Re: [PATCH 01/10] sched/core: Skip migration disabled tasks in proxy execution
From: Andrea Righi
Date: Thu May 07 2026 - 02:31:32 EST
Hi John, Prateek,
On Thu, May 07, 2026 at 09:04:57AM +0530, K Prateek Nayak wrote:
> Hello John, Andrea,
>
> (Full disclaimer: I haven't looked at the entire series)
>
> On 5/7/2026 2:39 AM, John Stultz wrote:
> >> + /*
> >> + * Tasks pinned to a single CPU (per-CPU kthreads via
> >> + * kthread_bind(), tasks under migrate_disable()) cannot
> >> + * be moved to @owner_cpu. proxy_migrate_task() uses
> >> + * __set_task_cpu() which would silently violate the
> >> + * pinning and leave the task to run on a CPU outside
> >> + * its cpus_ptr once it is unblocked.
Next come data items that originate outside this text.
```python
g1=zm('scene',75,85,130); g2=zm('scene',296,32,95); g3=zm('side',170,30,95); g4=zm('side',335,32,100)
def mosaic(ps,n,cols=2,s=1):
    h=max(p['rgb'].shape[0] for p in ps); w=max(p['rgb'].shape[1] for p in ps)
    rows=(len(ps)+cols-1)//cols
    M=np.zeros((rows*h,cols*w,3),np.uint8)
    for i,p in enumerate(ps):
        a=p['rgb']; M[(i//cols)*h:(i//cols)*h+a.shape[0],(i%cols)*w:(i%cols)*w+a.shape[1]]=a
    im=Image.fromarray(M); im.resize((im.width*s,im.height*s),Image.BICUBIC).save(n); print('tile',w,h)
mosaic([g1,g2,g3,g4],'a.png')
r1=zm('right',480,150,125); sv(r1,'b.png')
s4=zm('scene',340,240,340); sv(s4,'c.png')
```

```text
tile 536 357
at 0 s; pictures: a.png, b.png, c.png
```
Stay on this CPU
> >> + * via force_return; the owner running elsewhere will
> >> + * wake @p back up when the mutex becomes available.
> >> + */
> >> + if (p->nr_cpus_allowed == 1 || is_migration_disabled(p))
> >> + goto force_return;
> >> goto migrate_task;
> >
> > Hey Andrea!
> > I'm excited to see this series! Thanks for your efforts here!
> >
> > Though I'm a bit confused on this patch. I see the patch changes it
> > so we don't proxy-migrate pinned/migration-disabled patches, but I'm
> > not sure I understand why.
> >
> > We only proxy-migrate blocked_on tasks, which don't run on the cpu
> > they are migrated to (they are only migrated to be used as a donor).
> > That's why we have the proxy_force_return() function to return-migrate
> > them back when they do become runnable.
>
> I agree this shouldn't be a problem from core perspective but there
> are some interesting sched-ext interactions possible. More on that
> below:
So, I included this patch, because in a previous version of this series it was
preventing a "SCX_DSQ_LOCAL[_ON] cannot move migration disabled task" error.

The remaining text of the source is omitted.